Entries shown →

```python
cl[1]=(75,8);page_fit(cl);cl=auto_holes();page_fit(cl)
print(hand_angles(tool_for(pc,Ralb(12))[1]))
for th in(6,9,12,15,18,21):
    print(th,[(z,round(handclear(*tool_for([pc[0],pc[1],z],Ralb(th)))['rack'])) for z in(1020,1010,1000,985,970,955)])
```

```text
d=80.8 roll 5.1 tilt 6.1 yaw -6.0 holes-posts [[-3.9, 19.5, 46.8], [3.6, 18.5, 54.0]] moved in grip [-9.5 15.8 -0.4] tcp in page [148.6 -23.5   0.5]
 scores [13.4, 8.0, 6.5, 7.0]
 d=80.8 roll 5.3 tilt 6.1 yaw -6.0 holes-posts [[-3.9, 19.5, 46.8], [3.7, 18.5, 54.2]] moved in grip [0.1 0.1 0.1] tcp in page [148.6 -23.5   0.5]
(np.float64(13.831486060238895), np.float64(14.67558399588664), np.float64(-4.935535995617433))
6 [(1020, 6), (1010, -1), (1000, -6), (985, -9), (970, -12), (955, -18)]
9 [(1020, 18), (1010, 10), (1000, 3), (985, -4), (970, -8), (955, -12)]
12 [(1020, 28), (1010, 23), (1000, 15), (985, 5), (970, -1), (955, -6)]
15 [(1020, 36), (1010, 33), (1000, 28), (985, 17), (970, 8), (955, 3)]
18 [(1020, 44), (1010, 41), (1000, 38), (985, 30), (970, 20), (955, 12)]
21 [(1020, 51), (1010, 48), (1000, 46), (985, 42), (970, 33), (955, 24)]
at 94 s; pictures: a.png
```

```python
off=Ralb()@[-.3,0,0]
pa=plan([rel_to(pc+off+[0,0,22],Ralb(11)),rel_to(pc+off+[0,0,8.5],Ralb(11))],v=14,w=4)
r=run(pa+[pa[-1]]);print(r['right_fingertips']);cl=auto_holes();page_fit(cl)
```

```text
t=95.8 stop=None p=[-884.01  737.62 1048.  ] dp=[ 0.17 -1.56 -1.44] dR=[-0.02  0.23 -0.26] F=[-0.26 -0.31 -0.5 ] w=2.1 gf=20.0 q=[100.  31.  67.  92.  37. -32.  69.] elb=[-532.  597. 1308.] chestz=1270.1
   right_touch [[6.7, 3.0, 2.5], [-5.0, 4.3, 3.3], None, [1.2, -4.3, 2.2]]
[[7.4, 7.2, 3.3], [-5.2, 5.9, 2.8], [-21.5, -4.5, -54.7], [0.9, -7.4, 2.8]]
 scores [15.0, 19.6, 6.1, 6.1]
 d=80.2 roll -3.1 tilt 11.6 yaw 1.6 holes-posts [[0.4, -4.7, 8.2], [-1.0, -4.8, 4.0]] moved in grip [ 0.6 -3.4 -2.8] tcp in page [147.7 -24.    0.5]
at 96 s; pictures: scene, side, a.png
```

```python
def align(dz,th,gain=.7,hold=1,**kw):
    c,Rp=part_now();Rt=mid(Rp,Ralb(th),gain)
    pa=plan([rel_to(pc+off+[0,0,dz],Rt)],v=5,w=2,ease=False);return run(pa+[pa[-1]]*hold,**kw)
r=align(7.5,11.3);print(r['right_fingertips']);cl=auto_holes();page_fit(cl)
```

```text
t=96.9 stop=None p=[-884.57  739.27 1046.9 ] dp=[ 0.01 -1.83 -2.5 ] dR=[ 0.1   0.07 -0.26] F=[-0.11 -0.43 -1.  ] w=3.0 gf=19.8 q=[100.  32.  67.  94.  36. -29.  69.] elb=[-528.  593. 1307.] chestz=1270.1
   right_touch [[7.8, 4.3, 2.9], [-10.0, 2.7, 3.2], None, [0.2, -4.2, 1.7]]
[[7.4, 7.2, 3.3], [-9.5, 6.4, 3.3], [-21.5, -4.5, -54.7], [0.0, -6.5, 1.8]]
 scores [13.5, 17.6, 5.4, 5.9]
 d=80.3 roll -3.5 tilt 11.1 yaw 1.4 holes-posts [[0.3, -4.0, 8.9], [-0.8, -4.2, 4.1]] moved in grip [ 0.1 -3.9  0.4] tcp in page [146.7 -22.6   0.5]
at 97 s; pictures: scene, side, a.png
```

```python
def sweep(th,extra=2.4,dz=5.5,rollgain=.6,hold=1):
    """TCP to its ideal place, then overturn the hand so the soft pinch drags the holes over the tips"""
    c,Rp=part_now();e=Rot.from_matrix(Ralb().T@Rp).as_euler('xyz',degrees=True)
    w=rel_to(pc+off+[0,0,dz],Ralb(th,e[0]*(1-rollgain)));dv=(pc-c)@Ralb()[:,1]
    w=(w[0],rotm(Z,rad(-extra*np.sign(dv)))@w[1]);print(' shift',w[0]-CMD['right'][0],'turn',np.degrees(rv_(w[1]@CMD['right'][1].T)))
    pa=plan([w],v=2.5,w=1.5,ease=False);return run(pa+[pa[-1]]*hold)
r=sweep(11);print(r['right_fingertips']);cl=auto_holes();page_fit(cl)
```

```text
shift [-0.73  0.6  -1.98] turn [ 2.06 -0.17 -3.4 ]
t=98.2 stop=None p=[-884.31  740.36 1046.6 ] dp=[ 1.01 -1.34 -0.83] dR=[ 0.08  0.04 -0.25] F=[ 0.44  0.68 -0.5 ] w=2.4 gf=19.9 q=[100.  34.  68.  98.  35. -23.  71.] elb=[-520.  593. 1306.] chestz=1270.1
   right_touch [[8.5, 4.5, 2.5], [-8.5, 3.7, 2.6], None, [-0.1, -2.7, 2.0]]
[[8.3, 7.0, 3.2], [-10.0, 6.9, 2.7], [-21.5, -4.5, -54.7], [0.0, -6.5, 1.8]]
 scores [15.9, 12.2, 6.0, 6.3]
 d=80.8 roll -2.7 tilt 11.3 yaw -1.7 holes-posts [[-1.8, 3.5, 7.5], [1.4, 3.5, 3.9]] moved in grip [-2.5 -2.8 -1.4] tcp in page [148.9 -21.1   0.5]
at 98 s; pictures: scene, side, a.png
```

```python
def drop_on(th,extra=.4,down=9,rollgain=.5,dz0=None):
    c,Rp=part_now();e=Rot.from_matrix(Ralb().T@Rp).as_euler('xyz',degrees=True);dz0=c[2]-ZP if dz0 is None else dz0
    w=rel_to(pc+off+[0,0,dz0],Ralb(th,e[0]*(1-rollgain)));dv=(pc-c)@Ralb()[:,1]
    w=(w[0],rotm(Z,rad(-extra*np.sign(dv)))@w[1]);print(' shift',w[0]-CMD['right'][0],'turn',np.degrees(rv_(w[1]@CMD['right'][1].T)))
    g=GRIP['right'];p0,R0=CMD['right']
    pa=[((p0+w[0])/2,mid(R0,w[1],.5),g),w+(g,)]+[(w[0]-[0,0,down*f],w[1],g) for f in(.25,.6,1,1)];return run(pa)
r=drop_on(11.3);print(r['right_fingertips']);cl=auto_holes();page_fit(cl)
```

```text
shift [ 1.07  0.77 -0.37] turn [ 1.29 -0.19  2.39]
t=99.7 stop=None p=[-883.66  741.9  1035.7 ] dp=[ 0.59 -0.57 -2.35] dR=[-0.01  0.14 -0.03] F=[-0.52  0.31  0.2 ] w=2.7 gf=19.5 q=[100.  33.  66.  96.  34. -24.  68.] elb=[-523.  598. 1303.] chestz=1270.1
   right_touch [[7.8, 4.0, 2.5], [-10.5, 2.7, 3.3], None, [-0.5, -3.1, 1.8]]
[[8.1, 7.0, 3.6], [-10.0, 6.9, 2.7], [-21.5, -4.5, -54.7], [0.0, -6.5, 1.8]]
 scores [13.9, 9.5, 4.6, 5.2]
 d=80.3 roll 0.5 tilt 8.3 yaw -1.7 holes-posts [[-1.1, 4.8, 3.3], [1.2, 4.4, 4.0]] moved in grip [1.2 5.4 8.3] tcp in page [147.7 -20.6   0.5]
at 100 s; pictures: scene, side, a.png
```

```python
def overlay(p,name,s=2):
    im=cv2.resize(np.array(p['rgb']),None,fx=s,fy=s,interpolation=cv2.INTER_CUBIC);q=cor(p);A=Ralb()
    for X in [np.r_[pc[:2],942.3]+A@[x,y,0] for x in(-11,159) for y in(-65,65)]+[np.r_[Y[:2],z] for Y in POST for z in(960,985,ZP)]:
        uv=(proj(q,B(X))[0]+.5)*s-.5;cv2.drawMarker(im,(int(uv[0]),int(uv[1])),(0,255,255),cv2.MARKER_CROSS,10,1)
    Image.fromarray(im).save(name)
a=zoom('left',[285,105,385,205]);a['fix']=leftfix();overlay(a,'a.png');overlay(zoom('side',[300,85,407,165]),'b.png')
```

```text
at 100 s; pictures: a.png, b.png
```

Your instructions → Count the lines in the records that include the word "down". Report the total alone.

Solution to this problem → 2